St. Lawrence opens its 15 locks for shipping

Caption: © SLSMC

The waterway system on the St. Lawrence River is considered an enormously important lifeline for many economic regions in North America. However, due to weather conditions, it has to be closed repeatedly in winter. Now the season has reopened.

The US-Canadian Transboundary Waterways Management Corporation (SLSMC) has opened the 66th navigation season for the St. Lawrence at Niagara[ds_preview].
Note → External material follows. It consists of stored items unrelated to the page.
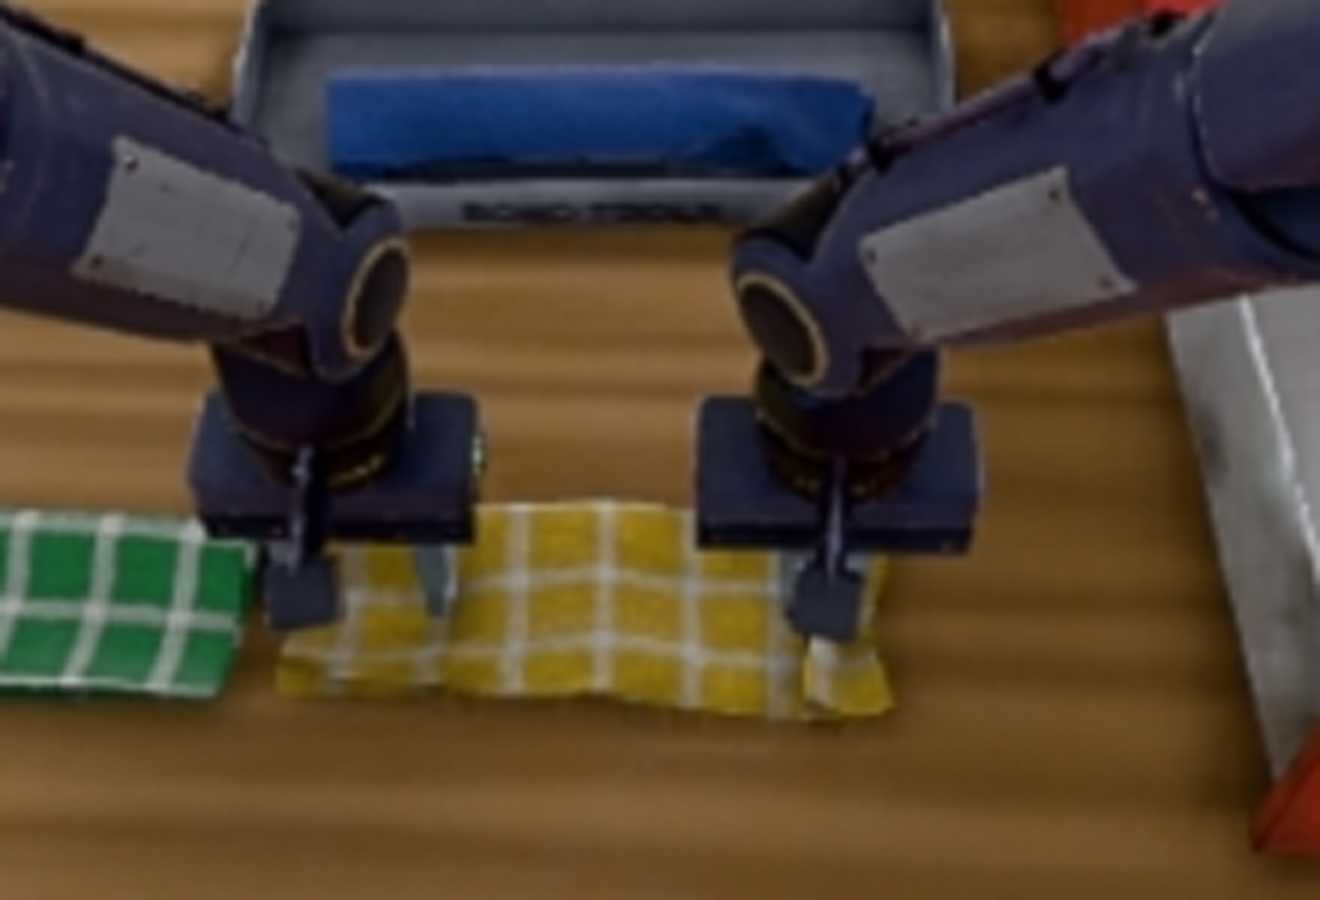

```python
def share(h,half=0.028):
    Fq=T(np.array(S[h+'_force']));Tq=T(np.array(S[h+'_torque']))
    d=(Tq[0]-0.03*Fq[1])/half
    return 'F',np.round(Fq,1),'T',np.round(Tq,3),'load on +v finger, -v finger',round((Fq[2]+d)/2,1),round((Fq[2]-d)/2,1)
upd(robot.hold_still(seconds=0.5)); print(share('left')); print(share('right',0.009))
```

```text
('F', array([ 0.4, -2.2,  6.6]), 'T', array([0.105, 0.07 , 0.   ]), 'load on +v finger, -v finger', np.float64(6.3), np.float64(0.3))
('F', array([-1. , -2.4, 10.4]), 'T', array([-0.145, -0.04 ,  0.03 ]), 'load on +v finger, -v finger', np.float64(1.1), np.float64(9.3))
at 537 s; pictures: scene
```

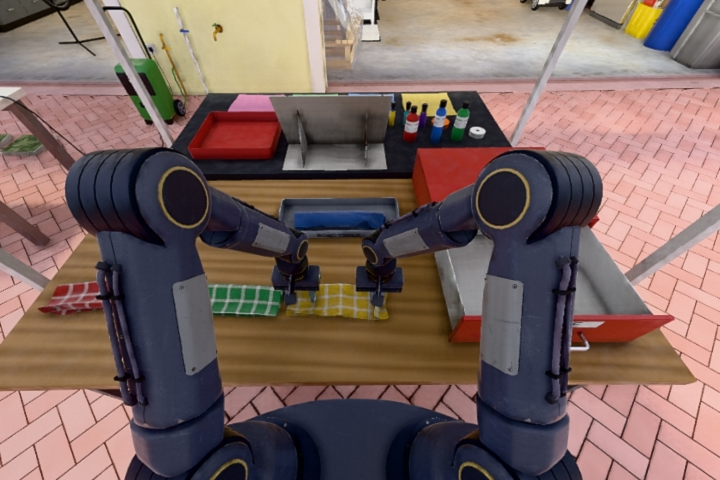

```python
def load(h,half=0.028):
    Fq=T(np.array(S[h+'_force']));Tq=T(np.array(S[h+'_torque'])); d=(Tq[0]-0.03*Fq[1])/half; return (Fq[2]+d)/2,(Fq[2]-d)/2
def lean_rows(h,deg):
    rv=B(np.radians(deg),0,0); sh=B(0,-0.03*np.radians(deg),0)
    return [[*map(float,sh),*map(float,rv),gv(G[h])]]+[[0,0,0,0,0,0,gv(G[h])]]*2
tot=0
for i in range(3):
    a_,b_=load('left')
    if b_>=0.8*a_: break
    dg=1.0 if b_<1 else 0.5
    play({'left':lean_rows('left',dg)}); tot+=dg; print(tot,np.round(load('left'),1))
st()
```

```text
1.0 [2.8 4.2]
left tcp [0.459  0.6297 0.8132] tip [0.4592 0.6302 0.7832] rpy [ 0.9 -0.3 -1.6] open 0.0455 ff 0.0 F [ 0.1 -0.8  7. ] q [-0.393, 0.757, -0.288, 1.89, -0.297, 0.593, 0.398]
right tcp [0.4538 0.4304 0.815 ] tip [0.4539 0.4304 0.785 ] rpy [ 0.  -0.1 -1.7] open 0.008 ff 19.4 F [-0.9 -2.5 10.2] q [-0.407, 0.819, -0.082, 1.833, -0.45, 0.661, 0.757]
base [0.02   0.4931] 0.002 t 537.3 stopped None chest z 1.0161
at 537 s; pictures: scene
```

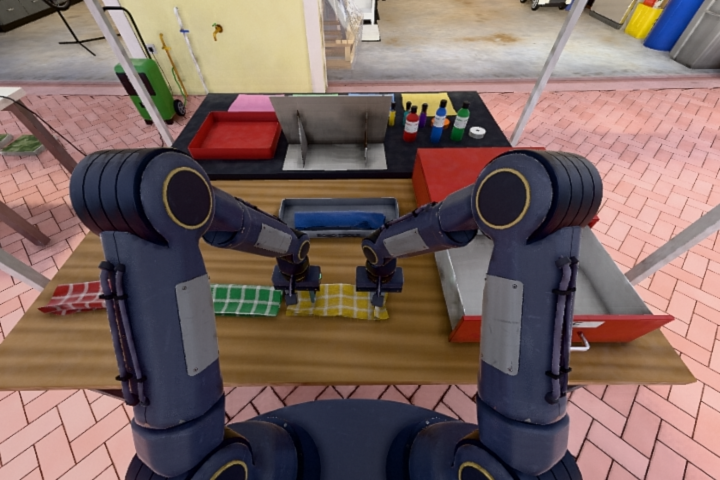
Terence Bowles, President and CEO of the St. Lawrence Seaway Management Corporation (SLSMC) and the Administrator of the U.S. Great Lakes St. Lawrence Development Corporation, Adam Tindall-Schlicht, also announced the renewal of the management, operations and maintenance contract with the Government of Canada. “This long-term contract provides stability and predictability for both the company and its customers,” said Bowles.
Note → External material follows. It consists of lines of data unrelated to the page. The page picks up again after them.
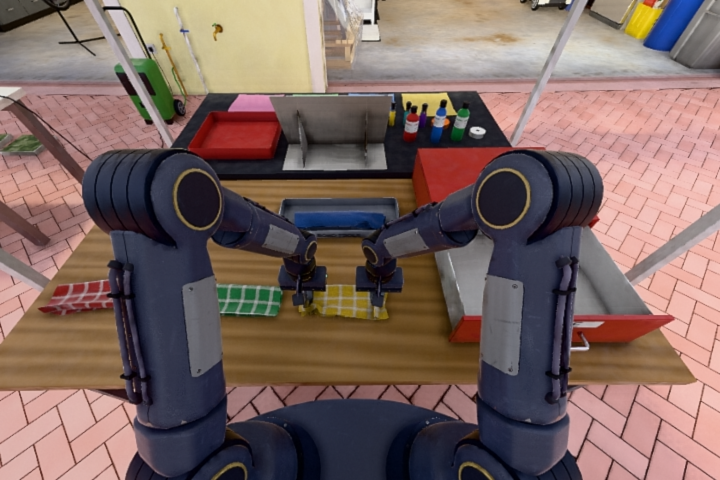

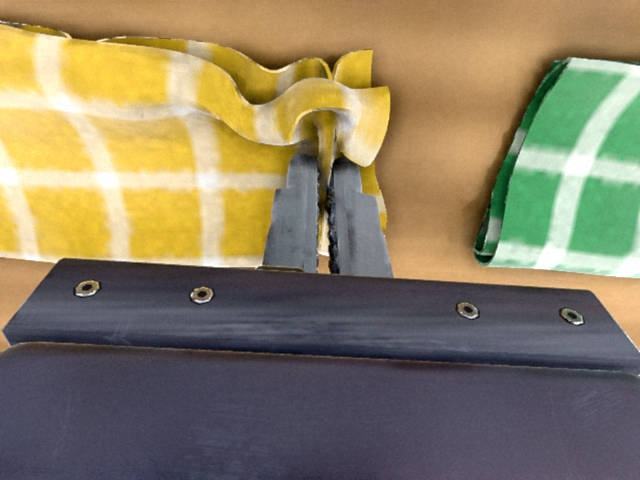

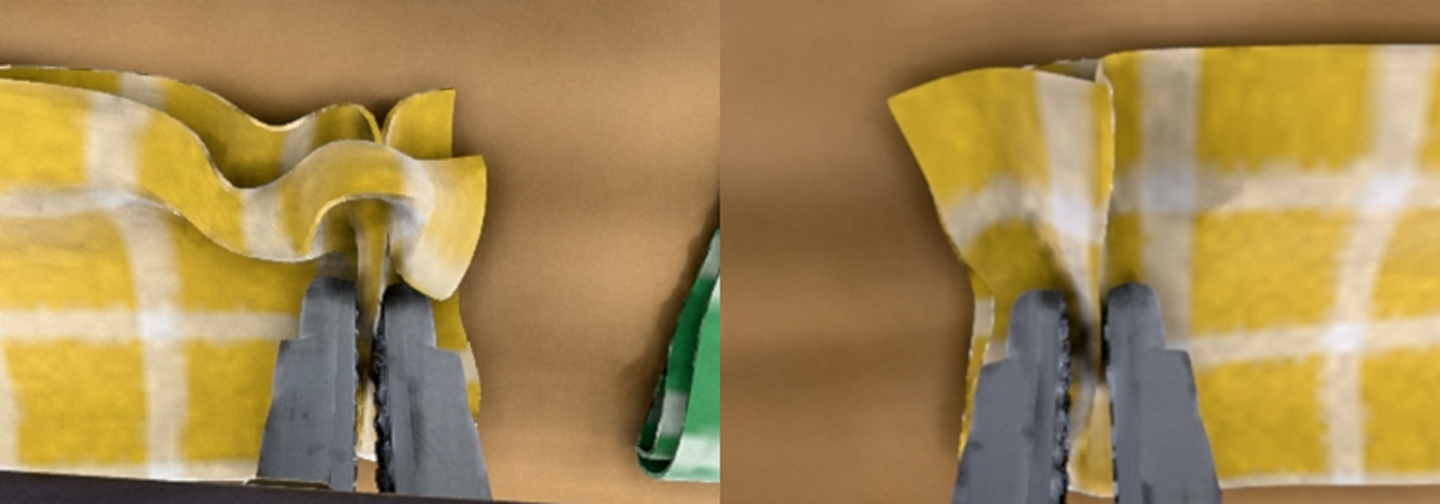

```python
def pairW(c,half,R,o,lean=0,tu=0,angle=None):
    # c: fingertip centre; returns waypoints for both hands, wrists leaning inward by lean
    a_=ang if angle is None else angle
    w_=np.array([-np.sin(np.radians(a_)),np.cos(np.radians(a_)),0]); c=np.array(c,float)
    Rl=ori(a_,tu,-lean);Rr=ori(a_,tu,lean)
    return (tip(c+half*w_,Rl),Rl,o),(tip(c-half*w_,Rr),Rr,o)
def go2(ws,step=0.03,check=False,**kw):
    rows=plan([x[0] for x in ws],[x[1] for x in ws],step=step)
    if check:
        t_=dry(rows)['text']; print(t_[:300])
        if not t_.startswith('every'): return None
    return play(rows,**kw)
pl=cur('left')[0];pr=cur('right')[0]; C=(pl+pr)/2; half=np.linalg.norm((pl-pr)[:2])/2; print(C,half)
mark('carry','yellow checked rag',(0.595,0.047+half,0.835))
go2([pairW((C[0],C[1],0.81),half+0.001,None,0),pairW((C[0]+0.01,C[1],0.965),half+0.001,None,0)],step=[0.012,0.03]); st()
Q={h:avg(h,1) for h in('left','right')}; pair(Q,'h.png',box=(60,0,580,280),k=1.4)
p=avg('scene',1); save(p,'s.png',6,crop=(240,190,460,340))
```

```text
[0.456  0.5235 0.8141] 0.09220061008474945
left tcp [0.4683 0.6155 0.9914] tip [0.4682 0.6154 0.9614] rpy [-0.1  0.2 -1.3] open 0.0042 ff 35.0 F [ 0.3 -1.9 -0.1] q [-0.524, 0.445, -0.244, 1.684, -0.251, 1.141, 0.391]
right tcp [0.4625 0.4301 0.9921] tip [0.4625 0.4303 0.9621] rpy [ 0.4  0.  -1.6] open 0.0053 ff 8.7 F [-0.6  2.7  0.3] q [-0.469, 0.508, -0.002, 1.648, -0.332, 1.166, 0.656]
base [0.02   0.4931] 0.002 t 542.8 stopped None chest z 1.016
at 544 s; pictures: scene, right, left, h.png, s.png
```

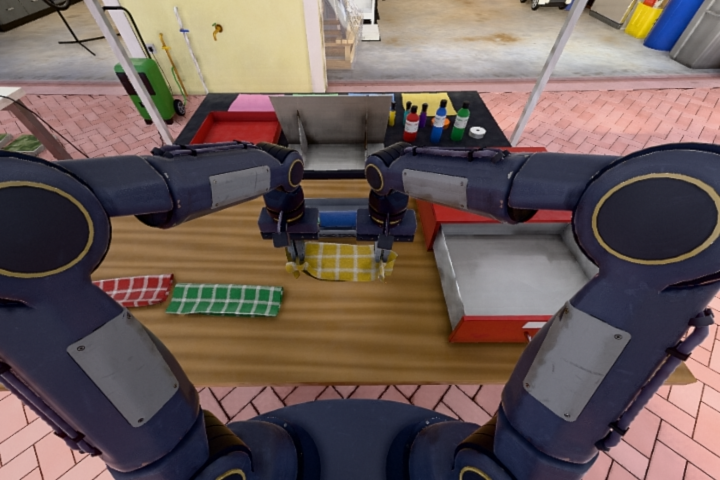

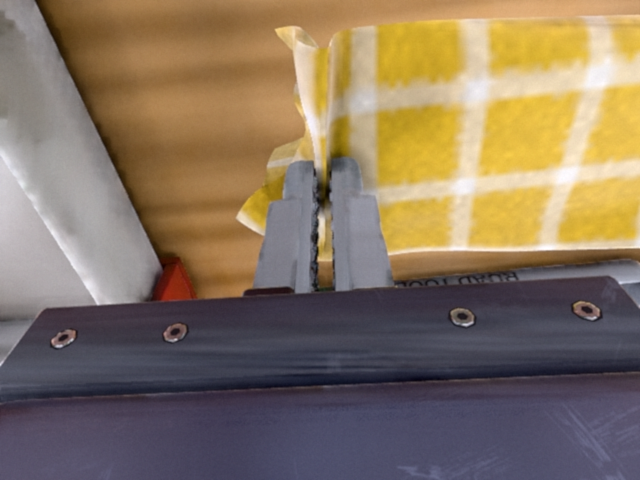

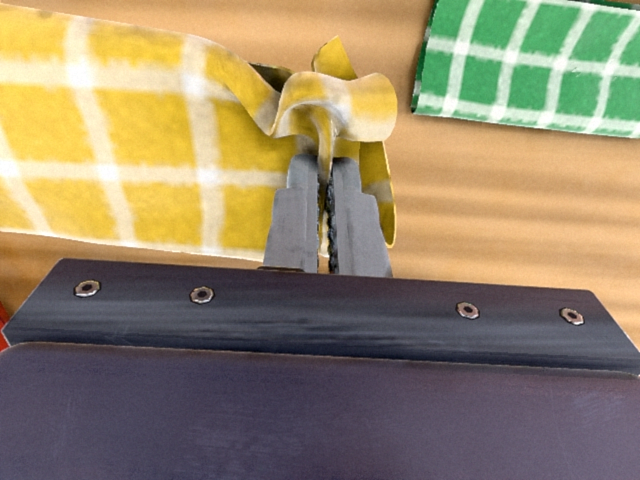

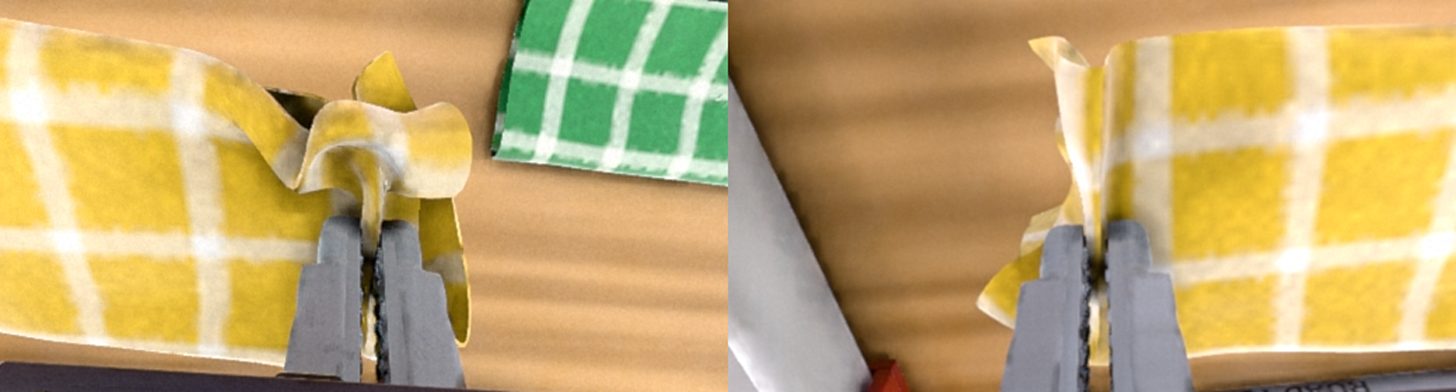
The St. Lawrence River runs deep into the interior of the country. The 3,700 km route with five canals and 15 locks includes numerous commercial and industrial areas with a correspondingly large number of ports. A ship passing through the 15 locks from Montreal to Lake Erie crosses the international border between the USA and Canada 27 times. Last year, there were more ship transports again. Bulk shipments, in particular, are on the increase. Breakbulk shipments, on the other hand, were down despite a new service from the Spliethoff shipping company (see HANSA 03/2024).

The number of transits, on the other hand, fell, from which one could conclude that larger ships or larger volumes per ship have passed through the cross-border waterway between the USA and Canada – were it not for an important time aspect. On the one hand, one could follow the authorities’ reasoning that the efficiency of the Seaway system has contributed to economic development on both sides of the border, with fewer empty transits and an additional 1.2 million tons of cargo.

On the other hand, the season also extended over a record period, so that more transits could have been expected. The Montreal-Lake Ontario section, including the US locks, was closed on January 5 and the Welland Canal on January 7. According to official statements, this was “the longest shipping season in the history” of the waterway system.

However, the authorities are demonstratively confident: “The Canadian government is determined to support the long-term economic growth and sustainability of the waterway,” said Transport Minister Pablo Rodriguez. “The performance of the Great Lakes St. Lawrence Seaway system continues to underscore its resilience and importance to the global maritime supply chain,” said Administrator Adam Tindall-Schlicht.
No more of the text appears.